Recibo con el más vivo reconocimiento la gracia que me habéis acordado. Un gran respeto por vuestra compañía, la más firme adhesión a sus miembros, el deseo más vivo de formar parte de vuestro cuerpo y la amistad que siempre habéis manifestado a mi tío son los únicos títulos que me reconozco para merecerlos. Espero, señores, que seguiréis conservando vuestras bondades para conmigo. Os garantizo todos mis esfuerzos para hacerme digno de ellas.

Entre ambas fechas hay un episodio que no se puede pasar por alto. El 11 de junio de 1775 Charles-Maurice asistió a la consagración de Luis XVI, en la cual participaron su tío como coadjutor del arzobispo consagrador (aún no era titular del cargo) y su padre, que tenía el honor de ser uno de los cuatro otages de la sainte Ampoule, los cuatro señores encargados de escoltarla desde la abadía de Saint-Remi de Reims hasta la catedral. Entre

sus obligaciones figuraba nada menos que «defenderla hasta la muerte». Entraban en la catedral a caballo precedidos por sus respectivos escuderos.

¿Qué era esa sainte Ampoule que parecía tener tanta importancia?

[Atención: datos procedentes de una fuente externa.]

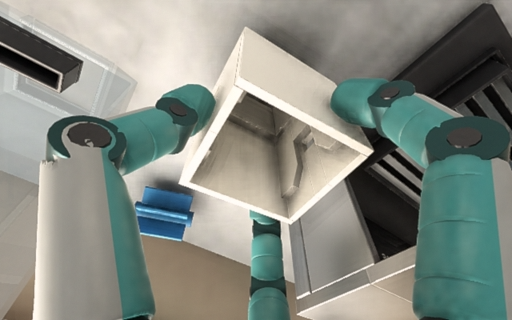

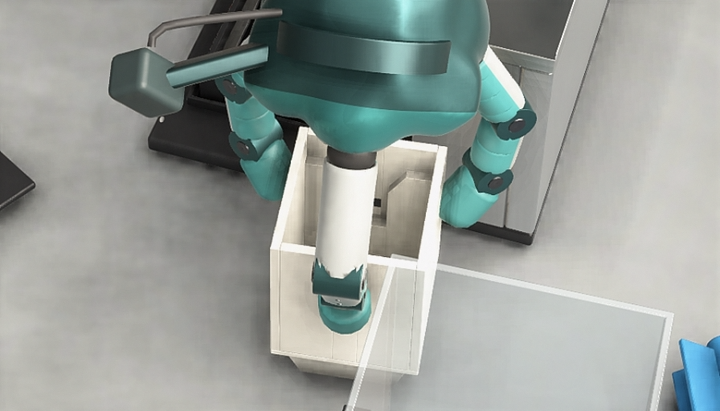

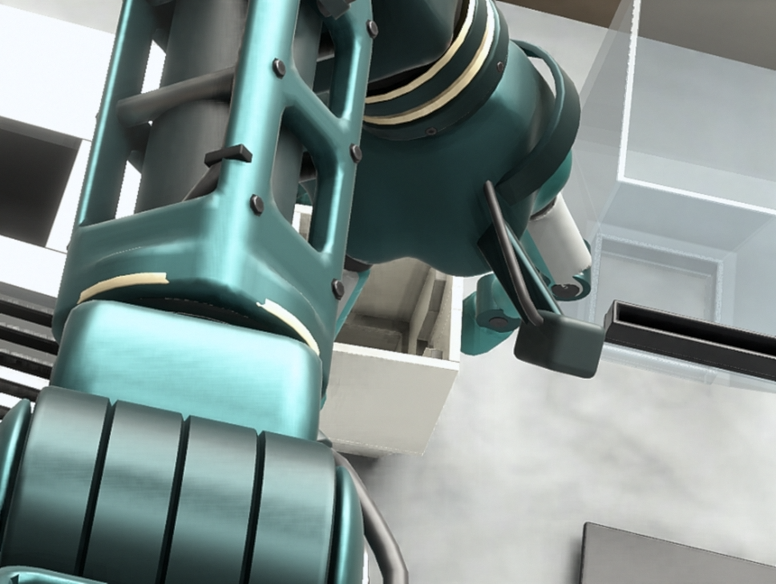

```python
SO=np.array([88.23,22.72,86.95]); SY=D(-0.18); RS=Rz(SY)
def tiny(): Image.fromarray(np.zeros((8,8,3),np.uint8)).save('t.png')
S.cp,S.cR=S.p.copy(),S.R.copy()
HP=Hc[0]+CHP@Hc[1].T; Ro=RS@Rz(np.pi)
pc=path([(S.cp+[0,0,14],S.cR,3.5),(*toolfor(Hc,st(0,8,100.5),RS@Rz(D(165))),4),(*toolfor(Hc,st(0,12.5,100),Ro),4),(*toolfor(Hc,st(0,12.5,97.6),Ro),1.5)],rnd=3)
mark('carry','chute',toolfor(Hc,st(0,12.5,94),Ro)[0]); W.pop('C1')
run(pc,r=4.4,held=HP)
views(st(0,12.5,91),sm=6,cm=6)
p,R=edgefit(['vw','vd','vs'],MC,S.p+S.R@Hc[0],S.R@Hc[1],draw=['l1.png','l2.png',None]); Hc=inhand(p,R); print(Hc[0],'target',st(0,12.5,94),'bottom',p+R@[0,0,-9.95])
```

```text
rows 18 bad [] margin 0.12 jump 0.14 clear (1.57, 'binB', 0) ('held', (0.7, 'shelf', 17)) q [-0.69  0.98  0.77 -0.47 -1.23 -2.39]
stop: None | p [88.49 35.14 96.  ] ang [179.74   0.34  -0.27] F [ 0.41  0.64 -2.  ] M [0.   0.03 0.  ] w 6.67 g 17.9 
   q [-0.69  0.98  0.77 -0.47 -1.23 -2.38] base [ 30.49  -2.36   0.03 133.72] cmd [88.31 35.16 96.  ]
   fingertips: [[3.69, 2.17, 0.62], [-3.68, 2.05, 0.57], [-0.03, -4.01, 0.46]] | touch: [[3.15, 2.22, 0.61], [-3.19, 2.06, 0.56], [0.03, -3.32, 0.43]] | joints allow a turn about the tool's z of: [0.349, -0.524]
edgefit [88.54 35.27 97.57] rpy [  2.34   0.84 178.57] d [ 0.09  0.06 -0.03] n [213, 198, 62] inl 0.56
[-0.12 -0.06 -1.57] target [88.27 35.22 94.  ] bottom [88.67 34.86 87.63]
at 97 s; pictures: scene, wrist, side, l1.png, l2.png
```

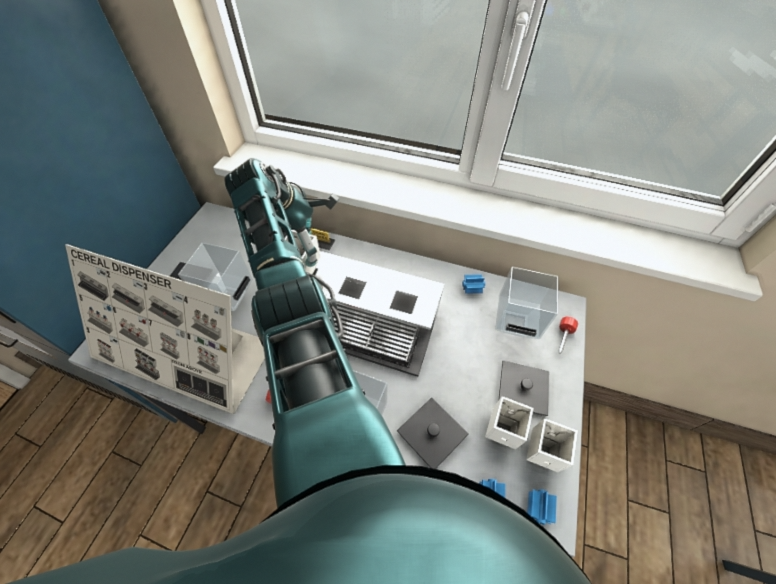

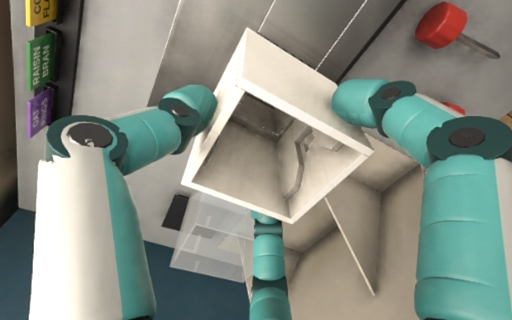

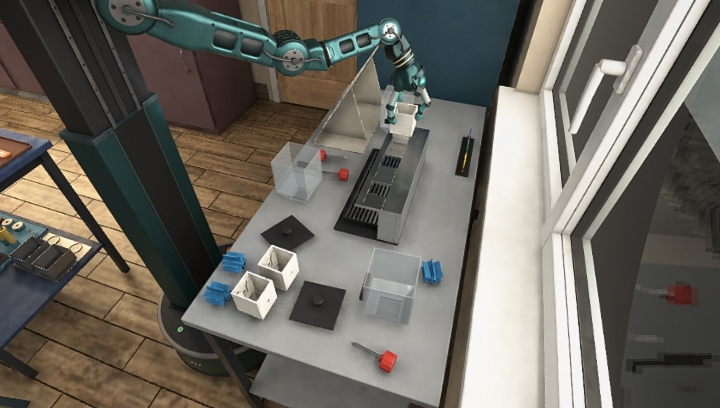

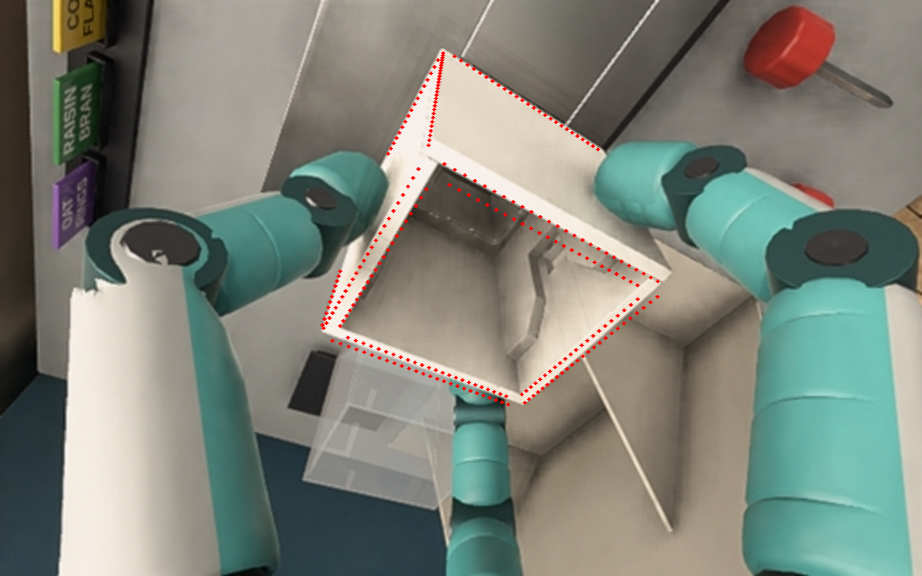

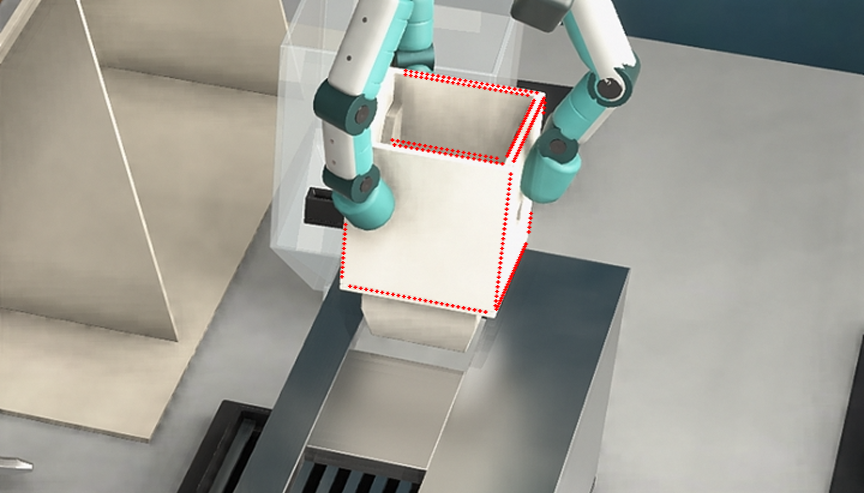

Según un episodio de mitología cristiana recogido por Hincmar, arzobispo de Reims (802-882), era el frasquito que una paloma había traído volando a Remigio de Reims, futuro san Remigio (saint Rémy), para que untara con su aceite la frente del rey Clovis (Clodoveo I) cuando lo bautizó hacia el año 496. La historia nos recuerda la del santo Grial de la mitología artúrica y tal vez se inspiró en ella, pero no encontró un Wagner que la inmortalizara. Con el mantenimiento de esta tradición se pretendía insistir en la idea de que «Dios y solo Dios hace al rey, con la ayuda visible del sacerdote». Casi todos los reyes franceses fueron consagrados en la catedral de Reims hasta 1825, fecha en la cual el rey Carlos X de Francia accedió al trono. Este fue destronado por la Revolución de julio, en la que se coronó a Luis Felipe de Orleans, hijo de su tío el regicida Philippe-Égalité. También en su consagración estuvo presente Charles-Maurice de Talleyrand-Périgord en calidad de gran chambelán de la corte.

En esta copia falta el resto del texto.